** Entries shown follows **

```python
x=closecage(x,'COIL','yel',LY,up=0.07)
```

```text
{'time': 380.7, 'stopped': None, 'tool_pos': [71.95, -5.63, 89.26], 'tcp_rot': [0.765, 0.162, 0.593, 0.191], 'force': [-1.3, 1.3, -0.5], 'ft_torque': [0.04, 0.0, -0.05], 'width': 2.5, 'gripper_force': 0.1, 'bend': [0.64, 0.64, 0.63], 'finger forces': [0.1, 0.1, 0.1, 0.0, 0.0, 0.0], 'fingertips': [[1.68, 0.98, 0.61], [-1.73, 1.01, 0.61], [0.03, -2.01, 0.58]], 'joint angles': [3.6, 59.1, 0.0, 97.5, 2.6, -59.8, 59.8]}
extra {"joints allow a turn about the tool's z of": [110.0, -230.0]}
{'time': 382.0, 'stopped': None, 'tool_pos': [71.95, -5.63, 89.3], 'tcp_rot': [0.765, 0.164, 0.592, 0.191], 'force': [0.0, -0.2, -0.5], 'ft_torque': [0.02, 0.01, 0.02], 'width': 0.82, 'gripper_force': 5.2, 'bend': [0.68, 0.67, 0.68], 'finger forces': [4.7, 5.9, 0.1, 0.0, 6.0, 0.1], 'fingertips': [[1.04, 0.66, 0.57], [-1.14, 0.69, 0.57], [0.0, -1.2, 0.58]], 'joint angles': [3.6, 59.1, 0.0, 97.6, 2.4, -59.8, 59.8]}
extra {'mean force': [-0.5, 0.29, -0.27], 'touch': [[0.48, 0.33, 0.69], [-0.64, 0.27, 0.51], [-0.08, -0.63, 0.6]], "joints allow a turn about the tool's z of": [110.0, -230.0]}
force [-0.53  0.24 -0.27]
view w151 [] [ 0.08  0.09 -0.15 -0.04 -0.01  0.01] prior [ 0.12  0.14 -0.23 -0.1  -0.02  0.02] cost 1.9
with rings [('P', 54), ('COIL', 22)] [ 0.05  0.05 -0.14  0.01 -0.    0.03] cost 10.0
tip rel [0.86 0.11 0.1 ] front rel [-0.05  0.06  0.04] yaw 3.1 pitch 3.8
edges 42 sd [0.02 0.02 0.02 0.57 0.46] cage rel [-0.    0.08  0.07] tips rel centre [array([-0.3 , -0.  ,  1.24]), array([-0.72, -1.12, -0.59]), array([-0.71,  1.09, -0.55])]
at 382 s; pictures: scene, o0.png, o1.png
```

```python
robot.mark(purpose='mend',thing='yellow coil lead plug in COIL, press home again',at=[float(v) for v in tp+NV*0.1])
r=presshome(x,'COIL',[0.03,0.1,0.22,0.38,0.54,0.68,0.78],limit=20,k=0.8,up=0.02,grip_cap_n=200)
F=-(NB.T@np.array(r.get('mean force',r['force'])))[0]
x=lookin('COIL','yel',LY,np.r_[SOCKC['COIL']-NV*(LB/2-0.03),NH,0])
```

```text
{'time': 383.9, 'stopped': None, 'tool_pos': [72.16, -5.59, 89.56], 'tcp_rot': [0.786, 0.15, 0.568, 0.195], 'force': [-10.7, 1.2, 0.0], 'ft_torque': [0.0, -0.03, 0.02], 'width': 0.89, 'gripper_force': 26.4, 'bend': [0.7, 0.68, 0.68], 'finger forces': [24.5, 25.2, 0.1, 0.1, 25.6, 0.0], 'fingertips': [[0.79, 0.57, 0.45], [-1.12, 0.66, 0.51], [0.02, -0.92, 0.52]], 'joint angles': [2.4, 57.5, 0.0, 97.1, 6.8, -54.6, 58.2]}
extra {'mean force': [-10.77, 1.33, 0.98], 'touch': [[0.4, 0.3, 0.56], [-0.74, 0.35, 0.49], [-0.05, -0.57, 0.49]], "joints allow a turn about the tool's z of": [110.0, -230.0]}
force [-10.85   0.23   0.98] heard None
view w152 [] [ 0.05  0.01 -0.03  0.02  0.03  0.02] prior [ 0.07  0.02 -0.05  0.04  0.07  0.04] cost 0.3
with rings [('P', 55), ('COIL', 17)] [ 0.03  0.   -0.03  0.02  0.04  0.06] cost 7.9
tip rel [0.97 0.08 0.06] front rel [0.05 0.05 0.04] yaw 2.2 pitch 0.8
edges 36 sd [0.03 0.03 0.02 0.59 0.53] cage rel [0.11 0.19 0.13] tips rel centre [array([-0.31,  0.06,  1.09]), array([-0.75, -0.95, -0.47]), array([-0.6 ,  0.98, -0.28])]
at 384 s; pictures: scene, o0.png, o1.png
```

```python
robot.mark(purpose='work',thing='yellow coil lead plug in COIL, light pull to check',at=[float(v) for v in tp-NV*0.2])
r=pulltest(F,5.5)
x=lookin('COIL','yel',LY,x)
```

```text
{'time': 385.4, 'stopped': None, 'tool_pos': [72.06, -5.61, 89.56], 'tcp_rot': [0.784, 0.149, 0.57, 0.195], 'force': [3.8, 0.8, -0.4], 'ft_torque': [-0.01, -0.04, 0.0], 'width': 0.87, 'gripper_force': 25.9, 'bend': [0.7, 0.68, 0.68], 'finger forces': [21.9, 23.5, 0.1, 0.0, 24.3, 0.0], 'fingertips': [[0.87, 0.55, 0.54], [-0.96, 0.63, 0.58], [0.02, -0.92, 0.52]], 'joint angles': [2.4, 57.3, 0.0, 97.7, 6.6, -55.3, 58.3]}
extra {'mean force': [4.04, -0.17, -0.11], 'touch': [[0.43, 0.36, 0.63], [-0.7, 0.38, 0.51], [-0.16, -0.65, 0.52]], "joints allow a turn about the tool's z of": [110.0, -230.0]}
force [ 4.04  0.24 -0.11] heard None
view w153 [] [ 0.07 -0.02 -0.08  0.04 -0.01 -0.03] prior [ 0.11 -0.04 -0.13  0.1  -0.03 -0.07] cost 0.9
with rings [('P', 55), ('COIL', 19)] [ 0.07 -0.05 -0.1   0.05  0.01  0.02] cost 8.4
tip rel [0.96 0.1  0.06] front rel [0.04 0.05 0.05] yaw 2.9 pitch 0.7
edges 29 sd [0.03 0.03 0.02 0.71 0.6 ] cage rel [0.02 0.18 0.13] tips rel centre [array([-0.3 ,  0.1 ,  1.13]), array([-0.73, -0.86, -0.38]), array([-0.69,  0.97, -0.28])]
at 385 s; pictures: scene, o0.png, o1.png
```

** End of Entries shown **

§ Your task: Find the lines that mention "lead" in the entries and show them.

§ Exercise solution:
robot.mark(purpose='mend',thing='yellow coil lead plug in COIL, press home again',at=[float(v) for v in tp+NV*0.1])
robot.mark(purpose='work',thing='yellow coil lead plug in COIL, light pull to check',at=[float(v) for v in tp-NV*0.2])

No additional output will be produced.